3. An electrohydraulic clutch driving mechanism according to claim 2, wherein: the transmission gear set comprises a transmission gear and a driving gear, the transmission gear and the driving gear are both rotatably arranged in the shell, the driving gear is of an annular hollow structure, the middle of the driving screw is in threaded connection with the center of the driving gear, one end of the driving motor is a rotatable motor output shaft, the motor output shaft is meshed with the transmission gear, the transmission gear is meshed with the outer wall of the driving gear, and the driving gear is in transmission connection with the motor output shaft through the transmission gear.
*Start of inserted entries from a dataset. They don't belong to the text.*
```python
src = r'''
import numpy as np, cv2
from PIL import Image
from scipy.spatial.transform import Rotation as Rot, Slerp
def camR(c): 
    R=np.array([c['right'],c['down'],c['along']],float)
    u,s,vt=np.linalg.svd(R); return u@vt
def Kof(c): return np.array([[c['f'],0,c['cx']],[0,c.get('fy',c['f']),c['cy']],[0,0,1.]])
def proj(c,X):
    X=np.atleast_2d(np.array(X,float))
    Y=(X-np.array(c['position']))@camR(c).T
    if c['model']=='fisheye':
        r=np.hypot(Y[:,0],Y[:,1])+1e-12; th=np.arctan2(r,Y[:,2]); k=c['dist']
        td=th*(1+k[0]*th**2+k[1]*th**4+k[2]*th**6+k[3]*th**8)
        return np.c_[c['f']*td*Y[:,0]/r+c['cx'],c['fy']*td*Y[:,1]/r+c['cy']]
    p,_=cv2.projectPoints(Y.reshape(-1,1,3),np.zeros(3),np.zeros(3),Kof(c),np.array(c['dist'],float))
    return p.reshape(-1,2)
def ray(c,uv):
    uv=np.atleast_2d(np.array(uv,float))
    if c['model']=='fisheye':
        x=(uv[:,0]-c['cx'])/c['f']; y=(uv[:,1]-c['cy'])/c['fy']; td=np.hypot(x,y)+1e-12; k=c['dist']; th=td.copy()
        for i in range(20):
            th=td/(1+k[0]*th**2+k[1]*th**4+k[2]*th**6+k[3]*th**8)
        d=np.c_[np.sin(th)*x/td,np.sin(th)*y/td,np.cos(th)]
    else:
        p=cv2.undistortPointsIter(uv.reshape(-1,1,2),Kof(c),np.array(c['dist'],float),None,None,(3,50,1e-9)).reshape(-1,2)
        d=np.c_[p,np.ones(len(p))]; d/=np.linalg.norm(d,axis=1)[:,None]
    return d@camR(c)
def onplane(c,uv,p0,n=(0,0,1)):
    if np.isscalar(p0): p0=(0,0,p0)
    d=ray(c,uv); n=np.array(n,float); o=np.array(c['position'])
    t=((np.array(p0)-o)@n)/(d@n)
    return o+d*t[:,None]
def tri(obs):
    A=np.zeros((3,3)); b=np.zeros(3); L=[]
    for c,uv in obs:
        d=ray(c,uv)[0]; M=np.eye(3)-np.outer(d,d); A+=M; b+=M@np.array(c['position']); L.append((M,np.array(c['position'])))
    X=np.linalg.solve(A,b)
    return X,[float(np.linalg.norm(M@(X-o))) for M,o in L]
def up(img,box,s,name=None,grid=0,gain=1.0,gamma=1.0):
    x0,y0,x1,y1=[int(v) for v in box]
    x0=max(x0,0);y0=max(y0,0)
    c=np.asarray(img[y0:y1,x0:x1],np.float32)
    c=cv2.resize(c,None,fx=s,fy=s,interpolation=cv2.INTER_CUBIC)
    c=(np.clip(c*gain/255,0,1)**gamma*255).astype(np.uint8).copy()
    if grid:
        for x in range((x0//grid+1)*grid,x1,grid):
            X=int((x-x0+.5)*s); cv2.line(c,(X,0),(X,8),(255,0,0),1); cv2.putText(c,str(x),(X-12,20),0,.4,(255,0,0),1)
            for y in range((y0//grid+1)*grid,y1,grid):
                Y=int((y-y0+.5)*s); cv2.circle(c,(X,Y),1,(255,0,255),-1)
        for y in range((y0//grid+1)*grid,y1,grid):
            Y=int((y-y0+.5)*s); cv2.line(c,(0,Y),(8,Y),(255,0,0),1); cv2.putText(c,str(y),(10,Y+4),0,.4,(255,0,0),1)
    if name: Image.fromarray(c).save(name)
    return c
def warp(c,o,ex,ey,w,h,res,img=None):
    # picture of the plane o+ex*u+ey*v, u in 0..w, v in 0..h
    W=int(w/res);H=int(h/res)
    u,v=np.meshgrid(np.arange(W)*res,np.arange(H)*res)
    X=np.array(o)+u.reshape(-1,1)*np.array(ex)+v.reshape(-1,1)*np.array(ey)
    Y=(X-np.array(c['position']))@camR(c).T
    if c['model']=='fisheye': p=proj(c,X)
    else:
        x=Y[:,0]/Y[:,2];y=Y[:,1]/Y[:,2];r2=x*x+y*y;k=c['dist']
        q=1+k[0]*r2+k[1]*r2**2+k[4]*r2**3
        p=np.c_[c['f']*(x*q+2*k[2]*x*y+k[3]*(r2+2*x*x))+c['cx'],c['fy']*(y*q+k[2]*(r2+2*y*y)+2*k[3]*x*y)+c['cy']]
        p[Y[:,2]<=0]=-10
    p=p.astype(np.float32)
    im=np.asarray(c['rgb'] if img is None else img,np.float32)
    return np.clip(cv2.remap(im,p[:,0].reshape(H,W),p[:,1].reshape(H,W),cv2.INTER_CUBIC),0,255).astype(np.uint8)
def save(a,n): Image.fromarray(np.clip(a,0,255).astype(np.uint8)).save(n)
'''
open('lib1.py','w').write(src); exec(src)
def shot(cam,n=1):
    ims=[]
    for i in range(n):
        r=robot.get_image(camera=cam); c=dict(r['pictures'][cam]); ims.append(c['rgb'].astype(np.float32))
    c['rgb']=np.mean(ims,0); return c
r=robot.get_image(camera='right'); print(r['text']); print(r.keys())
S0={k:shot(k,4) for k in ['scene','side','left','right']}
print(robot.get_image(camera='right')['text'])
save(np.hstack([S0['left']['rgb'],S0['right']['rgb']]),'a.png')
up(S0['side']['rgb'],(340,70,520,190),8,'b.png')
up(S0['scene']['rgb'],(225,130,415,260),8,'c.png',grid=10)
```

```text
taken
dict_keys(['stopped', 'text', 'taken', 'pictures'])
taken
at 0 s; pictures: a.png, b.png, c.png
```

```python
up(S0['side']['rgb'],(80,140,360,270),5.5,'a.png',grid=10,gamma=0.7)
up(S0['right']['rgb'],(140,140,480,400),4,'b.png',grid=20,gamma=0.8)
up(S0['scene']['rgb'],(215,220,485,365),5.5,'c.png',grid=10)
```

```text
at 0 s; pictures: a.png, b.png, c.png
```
4. An electrohydraulic clutch driving mechanism according to claim 1, wherein: the inside of drive top jar still is equipped with direction subassembly, and direction subassembly includes the guide rod body and deflector, and the ejector pin is kept away from the one end of giving the oil pump body and is run through the middle part of deflector, and the guide rod body sets up the inside at the drive top jar horizontally, and the both sides of deflector all are equipped with the guide hole of guide rod body assorted, peg graft between guide hole and the guide rod body, carries out swing joint between guide plate through guide hole and the guide rod body.

5. An electrohydraulic clutch driving mechanism according to claim 4, wherein: the outside of drive top jar still is equipped with clutch sensor, and clutch sensor can extend to the inside of drive top jar and deflector carry out swing joint.

6. An electro-hydraulic clutch actuation mechanism according to claim 5, wherein: the clutch sensor extends to the inside one end of drive top jar and is rotatable drive fork board, and the one end of drive fork board rotationally is connected with clutch sensor, and the fork groove has been seted up to the other end of drive fork board, and the lateral wall of deflector is equipped with outside bellied spacing post, and spacing post is inlayed in the inside of fork groove.

7. An electrohydraulic clutch driving mechanism according to any of claims 1-6, wherein: the oil feeding pump body is provided with an oil feeding hole at one end far away from the driving top cylinder, an oil return hole is arranged at one side of the oil feeding pump body, and the head end of the piston rod can push oil to one side of the oil feeding hole.